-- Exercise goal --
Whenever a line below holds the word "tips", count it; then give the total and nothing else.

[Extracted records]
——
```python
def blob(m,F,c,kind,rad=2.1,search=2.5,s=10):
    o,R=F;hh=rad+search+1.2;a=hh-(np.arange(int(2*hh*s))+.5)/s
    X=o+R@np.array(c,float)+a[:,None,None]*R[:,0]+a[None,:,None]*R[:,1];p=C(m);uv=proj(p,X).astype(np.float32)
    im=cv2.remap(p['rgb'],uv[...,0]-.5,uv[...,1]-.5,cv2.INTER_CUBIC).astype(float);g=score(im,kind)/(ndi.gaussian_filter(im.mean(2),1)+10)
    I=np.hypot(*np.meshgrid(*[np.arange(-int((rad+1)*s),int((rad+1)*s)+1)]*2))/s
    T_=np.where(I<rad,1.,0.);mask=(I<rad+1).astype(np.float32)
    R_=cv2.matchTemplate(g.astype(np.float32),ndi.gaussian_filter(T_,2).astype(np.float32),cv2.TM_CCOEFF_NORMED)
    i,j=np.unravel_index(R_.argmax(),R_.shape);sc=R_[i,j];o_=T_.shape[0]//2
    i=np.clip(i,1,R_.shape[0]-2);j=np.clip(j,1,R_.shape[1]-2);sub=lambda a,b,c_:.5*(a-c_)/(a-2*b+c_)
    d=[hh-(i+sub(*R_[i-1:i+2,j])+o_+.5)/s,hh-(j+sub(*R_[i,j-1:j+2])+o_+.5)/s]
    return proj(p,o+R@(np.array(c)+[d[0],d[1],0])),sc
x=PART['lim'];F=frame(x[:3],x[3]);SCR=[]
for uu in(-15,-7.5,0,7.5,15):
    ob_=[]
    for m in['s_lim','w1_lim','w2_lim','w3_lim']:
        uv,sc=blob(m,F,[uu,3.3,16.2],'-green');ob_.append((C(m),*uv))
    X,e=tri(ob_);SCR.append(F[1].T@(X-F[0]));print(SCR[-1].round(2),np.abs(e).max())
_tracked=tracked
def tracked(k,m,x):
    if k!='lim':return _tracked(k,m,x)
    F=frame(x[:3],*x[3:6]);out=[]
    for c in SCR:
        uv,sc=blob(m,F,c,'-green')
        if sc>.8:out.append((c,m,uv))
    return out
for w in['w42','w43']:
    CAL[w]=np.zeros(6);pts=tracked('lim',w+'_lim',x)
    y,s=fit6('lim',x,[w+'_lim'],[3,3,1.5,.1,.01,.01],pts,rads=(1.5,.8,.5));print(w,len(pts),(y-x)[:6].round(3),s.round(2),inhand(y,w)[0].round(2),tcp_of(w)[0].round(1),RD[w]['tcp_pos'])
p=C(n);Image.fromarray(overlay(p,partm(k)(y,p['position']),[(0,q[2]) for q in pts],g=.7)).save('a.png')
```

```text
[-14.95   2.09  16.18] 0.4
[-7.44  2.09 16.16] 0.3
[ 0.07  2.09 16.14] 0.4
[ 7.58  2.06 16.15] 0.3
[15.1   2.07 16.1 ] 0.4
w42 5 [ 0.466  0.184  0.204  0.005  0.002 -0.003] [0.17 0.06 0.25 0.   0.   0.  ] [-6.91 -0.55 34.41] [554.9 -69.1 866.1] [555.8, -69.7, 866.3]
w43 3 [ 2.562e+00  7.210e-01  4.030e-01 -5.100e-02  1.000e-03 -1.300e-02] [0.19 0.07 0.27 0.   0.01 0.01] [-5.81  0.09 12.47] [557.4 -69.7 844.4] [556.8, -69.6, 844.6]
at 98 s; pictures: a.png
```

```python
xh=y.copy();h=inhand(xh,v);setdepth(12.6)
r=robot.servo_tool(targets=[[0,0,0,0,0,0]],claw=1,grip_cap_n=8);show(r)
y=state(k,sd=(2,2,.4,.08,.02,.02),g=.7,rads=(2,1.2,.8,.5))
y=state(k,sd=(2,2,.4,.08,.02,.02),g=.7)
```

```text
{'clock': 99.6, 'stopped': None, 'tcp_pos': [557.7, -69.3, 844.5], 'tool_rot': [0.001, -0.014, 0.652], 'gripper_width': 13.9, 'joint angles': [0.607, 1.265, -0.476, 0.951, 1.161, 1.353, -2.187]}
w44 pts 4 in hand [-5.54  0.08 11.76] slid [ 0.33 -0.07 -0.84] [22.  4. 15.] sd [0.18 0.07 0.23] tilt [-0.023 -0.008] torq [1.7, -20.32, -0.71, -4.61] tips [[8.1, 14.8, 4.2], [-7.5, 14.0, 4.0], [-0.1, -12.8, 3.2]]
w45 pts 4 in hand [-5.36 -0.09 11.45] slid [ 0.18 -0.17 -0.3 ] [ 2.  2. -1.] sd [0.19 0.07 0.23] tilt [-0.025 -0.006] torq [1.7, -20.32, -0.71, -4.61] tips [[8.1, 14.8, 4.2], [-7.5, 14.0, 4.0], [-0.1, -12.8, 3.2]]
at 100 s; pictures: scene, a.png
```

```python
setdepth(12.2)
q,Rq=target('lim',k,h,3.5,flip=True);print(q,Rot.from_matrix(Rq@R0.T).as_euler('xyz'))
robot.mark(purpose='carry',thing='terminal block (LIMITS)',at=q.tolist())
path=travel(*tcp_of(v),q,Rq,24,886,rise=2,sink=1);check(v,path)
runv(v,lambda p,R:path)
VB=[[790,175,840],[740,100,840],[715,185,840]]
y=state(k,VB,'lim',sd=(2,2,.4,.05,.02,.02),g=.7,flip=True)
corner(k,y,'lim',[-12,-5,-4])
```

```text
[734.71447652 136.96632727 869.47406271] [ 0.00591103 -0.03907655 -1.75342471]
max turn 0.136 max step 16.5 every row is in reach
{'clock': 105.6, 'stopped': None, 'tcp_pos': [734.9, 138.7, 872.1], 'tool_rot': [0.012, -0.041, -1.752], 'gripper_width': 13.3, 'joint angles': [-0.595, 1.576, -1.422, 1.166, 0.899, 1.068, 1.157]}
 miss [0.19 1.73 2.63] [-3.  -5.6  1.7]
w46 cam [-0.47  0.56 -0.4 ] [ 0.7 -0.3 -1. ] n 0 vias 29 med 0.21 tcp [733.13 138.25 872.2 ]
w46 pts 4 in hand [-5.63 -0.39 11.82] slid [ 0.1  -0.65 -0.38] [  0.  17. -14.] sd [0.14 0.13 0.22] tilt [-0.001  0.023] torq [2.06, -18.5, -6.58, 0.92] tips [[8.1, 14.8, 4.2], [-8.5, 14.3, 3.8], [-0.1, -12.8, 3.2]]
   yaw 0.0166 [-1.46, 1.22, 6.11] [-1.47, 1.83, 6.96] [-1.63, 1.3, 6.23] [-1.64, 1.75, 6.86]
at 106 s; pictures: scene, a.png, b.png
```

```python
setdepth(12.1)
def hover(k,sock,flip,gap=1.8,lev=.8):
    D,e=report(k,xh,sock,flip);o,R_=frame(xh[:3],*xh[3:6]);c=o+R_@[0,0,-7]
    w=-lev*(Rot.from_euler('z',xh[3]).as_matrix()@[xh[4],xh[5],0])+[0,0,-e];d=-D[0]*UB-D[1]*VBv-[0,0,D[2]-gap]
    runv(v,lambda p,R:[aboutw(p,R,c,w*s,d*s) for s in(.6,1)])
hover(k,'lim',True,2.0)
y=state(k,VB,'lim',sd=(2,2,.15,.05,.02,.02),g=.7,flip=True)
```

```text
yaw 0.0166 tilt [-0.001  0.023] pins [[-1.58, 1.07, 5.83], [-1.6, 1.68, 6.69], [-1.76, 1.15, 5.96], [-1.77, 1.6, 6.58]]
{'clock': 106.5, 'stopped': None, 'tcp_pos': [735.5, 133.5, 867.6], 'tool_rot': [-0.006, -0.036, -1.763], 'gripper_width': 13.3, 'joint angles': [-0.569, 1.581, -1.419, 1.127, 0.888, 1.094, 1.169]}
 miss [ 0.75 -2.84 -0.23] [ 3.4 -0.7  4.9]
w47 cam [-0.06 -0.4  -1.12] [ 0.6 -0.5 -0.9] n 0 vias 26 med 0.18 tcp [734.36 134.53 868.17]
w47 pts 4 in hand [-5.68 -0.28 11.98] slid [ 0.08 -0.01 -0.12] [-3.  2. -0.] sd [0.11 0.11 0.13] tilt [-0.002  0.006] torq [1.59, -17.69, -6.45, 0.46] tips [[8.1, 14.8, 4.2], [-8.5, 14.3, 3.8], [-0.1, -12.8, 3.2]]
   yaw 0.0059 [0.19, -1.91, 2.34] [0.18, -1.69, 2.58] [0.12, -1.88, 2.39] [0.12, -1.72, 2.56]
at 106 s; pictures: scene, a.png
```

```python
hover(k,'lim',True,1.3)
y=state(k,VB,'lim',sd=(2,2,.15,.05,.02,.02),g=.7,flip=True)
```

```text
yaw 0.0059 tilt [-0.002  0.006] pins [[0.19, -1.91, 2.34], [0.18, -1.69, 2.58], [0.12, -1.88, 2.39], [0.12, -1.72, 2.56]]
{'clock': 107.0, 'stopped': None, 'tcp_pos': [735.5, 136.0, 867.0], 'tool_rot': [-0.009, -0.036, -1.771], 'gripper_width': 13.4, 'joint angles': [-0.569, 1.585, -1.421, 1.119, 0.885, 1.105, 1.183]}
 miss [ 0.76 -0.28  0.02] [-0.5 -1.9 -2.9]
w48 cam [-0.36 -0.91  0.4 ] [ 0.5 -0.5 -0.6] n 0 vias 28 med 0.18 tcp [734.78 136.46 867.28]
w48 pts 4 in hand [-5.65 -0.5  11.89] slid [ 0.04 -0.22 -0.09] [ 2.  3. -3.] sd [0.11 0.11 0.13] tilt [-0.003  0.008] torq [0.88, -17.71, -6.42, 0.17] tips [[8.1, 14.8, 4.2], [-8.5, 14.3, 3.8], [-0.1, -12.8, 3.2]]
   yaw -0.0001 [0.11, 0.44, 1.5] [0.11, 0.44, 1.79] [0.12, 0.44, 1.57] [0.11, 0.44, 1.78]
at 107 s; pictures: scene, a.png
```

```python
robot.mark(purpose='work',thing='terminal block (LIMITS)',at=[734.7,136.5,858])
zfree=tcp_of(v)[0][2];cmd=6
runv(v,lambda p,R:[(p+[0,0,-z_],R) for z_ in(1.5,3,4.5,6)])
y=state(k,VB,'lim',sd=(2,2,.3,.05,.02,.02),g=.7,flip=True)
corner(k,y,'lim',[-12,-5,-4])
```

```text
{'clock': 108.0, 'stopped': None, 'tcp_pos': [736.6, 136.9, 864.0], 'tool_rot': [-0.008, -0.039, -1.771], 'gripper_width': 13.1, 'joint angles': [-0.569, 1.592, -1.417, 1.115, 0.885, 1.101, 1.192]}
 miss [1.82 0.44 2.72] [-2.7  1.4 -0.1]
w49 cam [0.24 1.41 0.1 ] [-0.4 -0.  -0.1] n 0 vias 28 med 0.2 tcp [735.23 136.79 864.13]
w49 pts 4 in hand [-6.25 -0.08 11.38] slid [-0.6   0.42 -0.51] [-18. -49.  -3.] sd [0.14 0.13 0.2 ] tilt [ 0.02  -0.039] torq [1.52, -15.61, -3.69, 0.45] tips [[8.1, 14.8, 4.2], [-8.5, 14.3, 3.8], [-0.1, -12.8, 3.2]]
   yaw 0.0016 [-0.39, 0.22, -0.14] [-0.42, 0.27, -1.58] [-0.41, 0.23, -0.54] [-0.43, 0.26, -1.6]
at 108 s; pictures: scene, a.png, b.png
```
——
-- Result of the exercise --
6